У этой женщины были красивые и крепкие ноги, и рука моя впервые коснулась женской ноги… И я не пошел слушать Моцарта…
Эта чужая женщина повела меня по незнакомым улицам моего города, незнакомым тупикам моих улиц, незнакомыми двориками моих домов.
Я пошел за нею, потому что она пробудила во мне вожделение и пробудила сострадание. Но я мучительно вопрошал себя: пожалел ли я ее вначале, а потом — пожелал, или же наоборот: вначале пожепал и лишь после — пожалел, а может, мною овладел сплав двух этих чувств?.. Насколько помню, в те дни я бился над вопросом, кто же из нас был виноват в большей мере — она, ее голодные дети или же я?.. Она ли, совратившая меня, голодные ли детишки, толкнувшие мать на грех, или же я, пожалевший и пожелавший ее?..

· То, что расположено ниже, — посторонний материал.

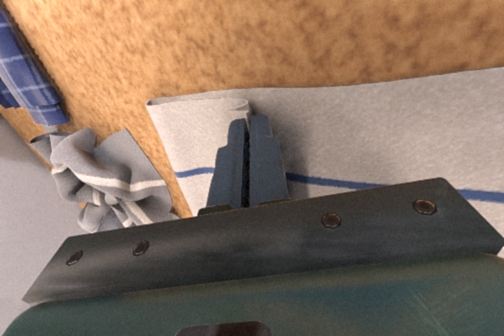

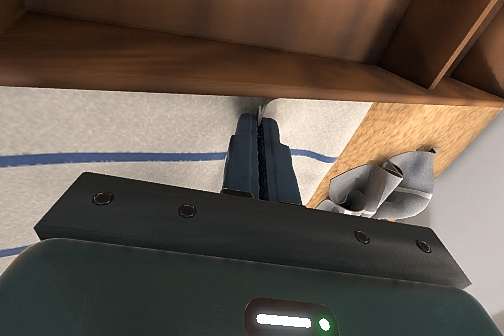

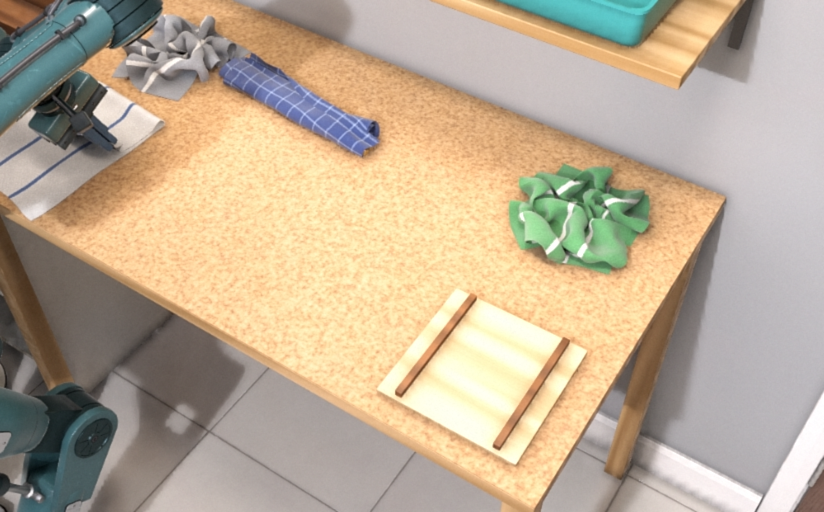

Беспощадный к себе, я долго исследовал мотивы своего грехопадения, пока, наконец, не убедился, что вначале я все-таки пожалел и лишь потом — пожелал. И я был спокоен, ибо тебе это было хорошо известно.
Вскоре эта женщина исчезла и более не появлялась, но оторваться от улицы я уже не смог. Насвистывая Моцарта, я бродил по ночному городу, и каждый предмет, будь то дерево или столб, в темноте представлялся моему воображению женщиной, и я спешил к нему.
В те дни я дотошно докапывался до причины каждого влечения. Я не был грешником, и ты знал это… Но остальным я не мог этого разъяснить, для них не существовало внутренних подробностей…
А с улицы до тюрьмы рукой подать.
Я оказался в чудесной тюрьме нашего города, а впоследствии побывал и во многих других провинциальных тюрьмах. Я выкладывал тебе все и был спокоен, ты же знал все подробности. Тюрьмы были внешней стороной, мое же поведение — внутренней, у которой не было подробностей. Все вокруг заботились о внешней стороне, которая была позади, меня же занимало лишь сплетенье сокровенных истин — то подлинное, что было известно лишь тебе, и я был спокоен.
В тюрьмах, среди мошенников и бандитов, негодяев и лжецов, меня избивали и наказывали за избиение, предавали и наказывали за предательство, заставляли работать за себя и выставляли лентяем, съедали мою порцию и били меня за то, что я съел чужую; эти люди ненавидели улыбаясь и называли ненавистью мою угрюмую любовь. И внешне все это выглядело правдоподобным, ибо я не был знаком с механикой лжи. Только ты мог узреть гармоничную справедливость на такой глубине, под изуродованной и падшей, погрязшей во грехе наружностью…
Исповедник пристально глядел на меня. И хоть это сейчас не имело значения, я все же спросил:
— Ну скажи, ты же все знал и понимал…
Исповедник встревоженно посмотрел на меня, потом опустил голову и стал рассматривать носки ботинок, попытался улыбнуться, а затем снова поднял на меня незрячий взгляд и, отрицательно покачав головой, побрел в сторону редеющего облака пыли…
— Значит, ты тоже не знал доподлинного?..
И пока его фигура пропадала, растворялась в пыли, я увидел, как он вновь отрицательно покачал головой…
— Очнись..,— сказала нянечка дома престарелых, — обедать пора… Опять замечтался… Вас бы в психиатричку, а не к нам…
Был солнечный полдень, из столовой доносился запах борща, и старички уже постукивали ложками.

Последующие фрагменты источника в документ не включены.